A briga vem de 2008, quando foi anunciado um empreendimento imobiliário para uma área de 101,7 mil metros quadrados, que fica no Cais José Estelita. O plano prevê a construção de 13 torres, próximo a construções históricas dos bairros de Santo Antônio e São José, cuja paisagem seria ofuscada, como já foi naquele trecho com a construção das chamadas torres gêmeas. Não é nenhum exagero dizer que elas estão sobrando, na Bacia do Pina em meio aos antigos telhados do Recife.

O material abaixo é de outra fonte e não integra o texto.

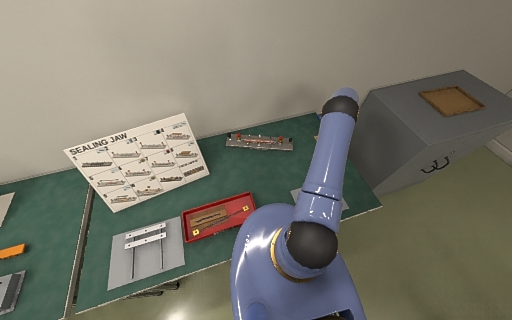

O Projeto Novo Recife provocou uma das maiores mobilizações observadas em nossa cidade contra um empreendimento imobiliário. Houve ocupação, violência policial, protestos, questionamentos judiciais, tudo que se pode imaginar. Foi a partir  daí que surgiram grupos ainda hoje muito atuantes na cidade, como o Direitos Urbanos e o próprio Ocupe Estelita, criado para impedir a destruição de um patrimônio da nossa cidade e a preservação da paisagem. Assim como a defesa da ampliação de uso daquela área por todo a comunidade.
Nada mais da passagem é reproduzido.